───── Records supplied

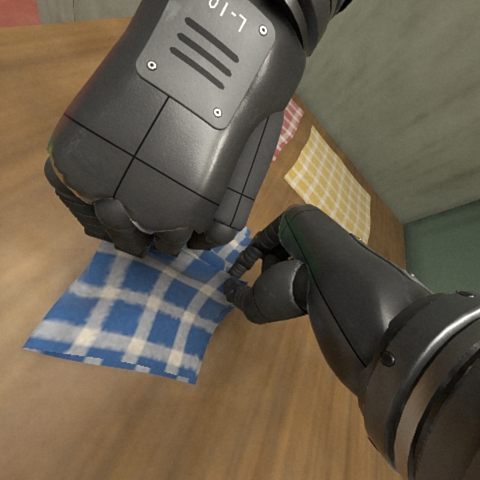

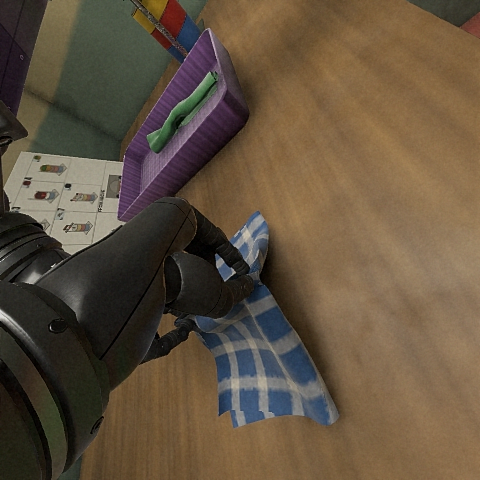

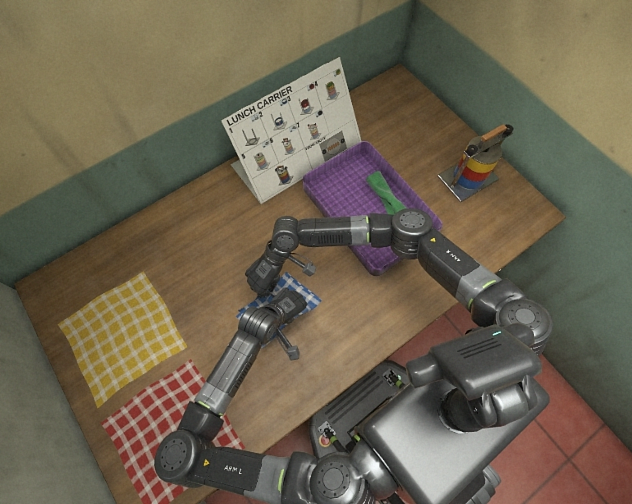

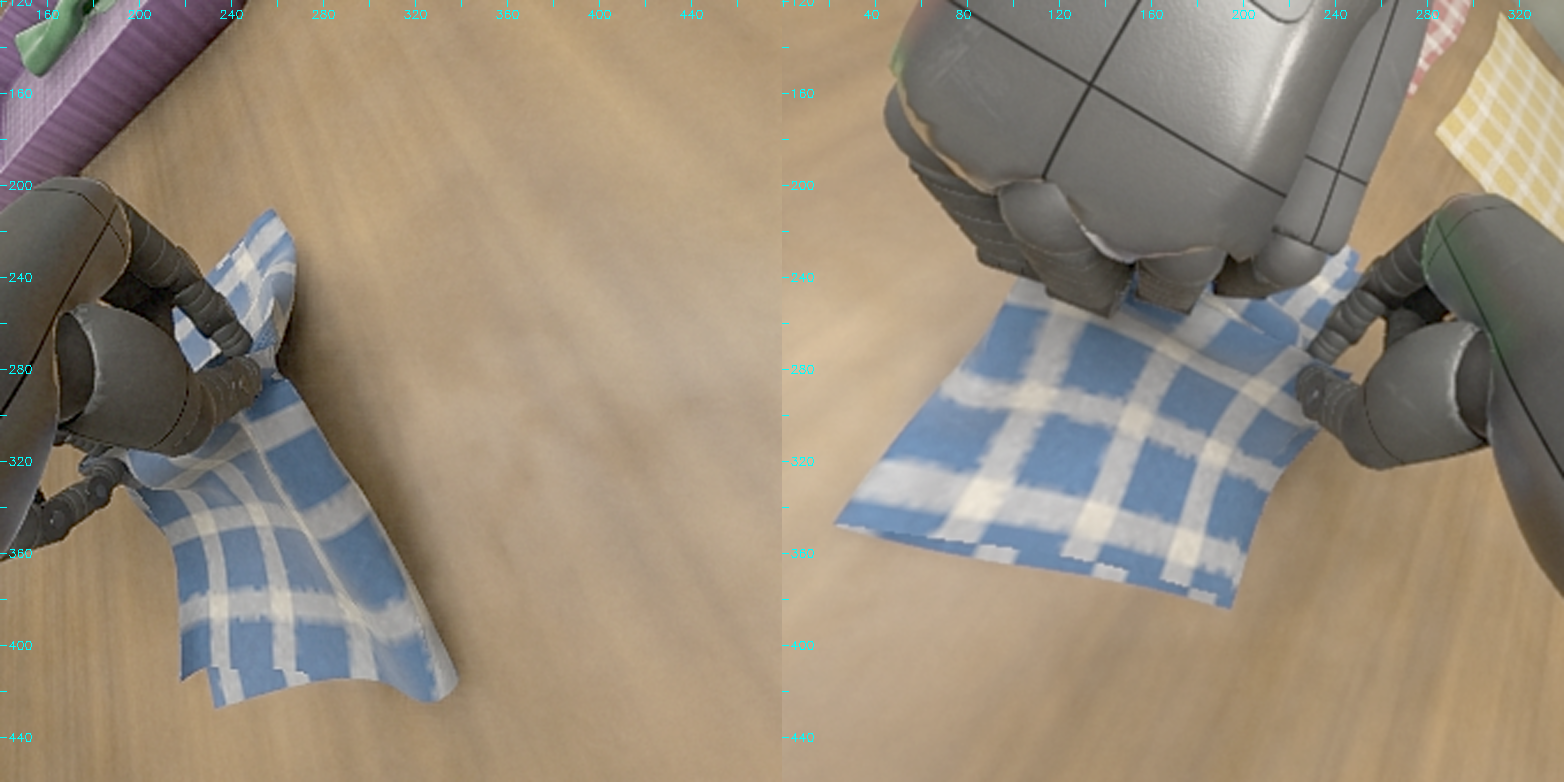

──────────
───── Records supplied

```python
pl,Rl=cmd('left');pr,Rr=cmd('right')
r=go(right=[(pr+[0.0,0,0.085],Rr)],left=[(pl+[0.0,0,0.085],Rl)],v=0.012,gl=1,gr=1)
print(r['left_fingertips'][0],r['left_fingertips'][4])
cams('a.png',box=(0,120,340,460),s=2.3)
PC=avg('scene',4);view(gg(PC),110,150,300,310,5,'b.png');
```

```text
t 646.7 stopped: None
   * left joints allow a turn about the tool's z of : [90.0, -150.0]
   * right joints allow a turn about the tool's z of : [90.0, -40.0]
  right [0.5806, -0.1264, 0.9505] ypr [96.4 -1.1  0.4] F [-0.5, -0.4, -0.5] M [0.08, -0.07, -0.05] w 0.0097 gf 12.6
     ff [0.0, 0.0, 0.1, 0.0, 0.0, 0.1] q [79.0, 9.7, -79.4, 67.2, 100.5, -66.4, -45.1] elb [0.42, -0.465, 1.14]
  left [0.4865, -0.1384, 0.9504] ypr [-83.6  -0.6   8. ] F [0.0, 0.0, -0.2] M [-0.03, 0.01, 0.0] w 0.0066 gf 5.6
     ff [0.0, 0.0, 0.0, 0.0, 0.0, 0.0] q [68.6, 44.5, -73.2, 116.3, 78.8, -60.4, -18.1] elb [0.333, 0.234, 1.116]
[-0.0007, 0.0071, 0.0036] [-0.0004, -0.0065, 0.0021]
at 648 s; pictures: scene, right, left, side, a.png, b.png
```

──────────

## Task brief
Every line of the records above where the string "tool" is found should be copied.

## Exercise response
   * left joints allow a turn about the tool's z of : [90.0, -150.0]
   * right joints allow a turn about the tool's z of : [90.0, -40.0]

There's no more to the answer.